Startup and Pendulum Swings Through Ideas, Time, Fame and Money

This podcast is part of the Andeerson Horowitz a16z series and features Marc Andeerson and Balaji Srinivasan talking about everything from why a VC would invest in a startup to whether or not the Stanford student audience they we speaking to should stay in school. On the note of why a VC would invest in a startup Marc offers the view that there are three elements that VCs look at and usually each VC falls into one of these buckets as to why they’d invest in a copy. The three being market, product and team. Listening to this podcast is like getting a free ticket to see game seven of the NBA playoffs. Court side.

The Broken Window Theory In Design and Product Development

Drawing a parallel between the theory that permitting petty crime in a neighbourhood will beget more violent crime Tobias van Schneider discusses how permitting shortcuts to meet delivery dates will beget poor quality product. Most of us have seen this to be true as sites grow in traffic and age only to repeat the reframe ‘we’ll fix that in the next release’ so as to meet a delivery date. It reminds me of the story that Marty Cagan told in his book Inspired where eBay was almost brought to it’s knees in the early days because the organization was focused on growth rather than growth and scalability.
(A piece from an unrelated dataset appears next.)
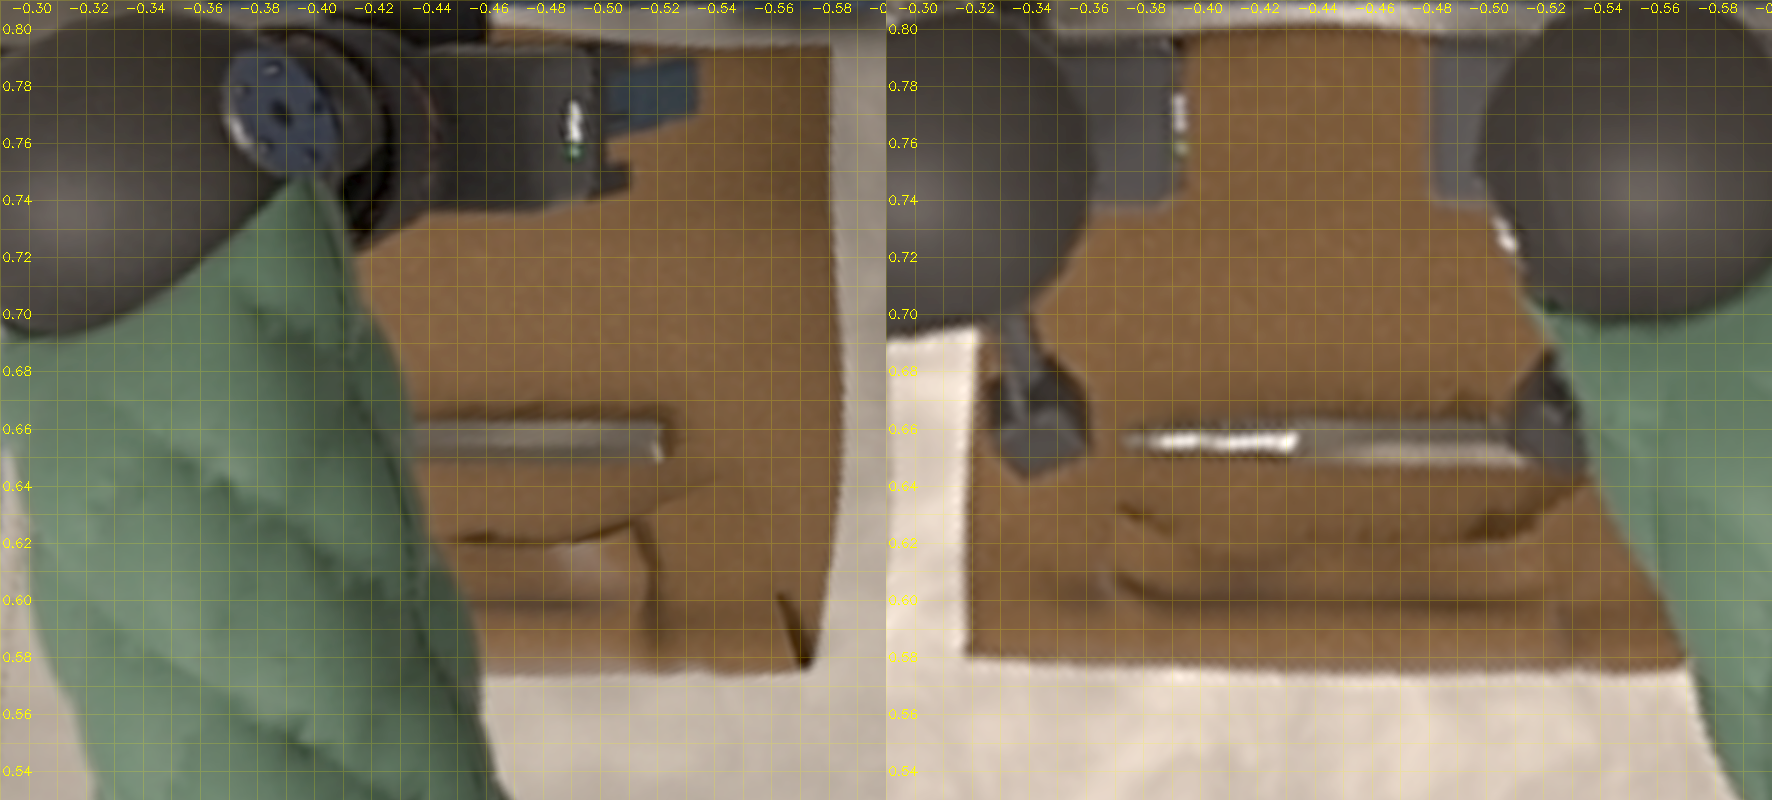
This could prove to be a good analogy when selling quality together with speed to executives.

Mary Meeker – Internet Trends 2016

Okay, this is likely included in everyone’s week wrap-up or if you haven’t already read this I suggest you click-thru now. I call it the annual Super Bowl of the internet and Meeker provides not only great insight into online trends but also a good overview of the state of the economy. In fact some of the most interesting information I found this year is where the global GDP in the last 6 of 8 years has been below 20 year averages and the commodity price index is at its lowest level since the year 2000. Also shocking, on the advertising side is Google’s share of the $60B in US online ad spend is close to $30B or 50%.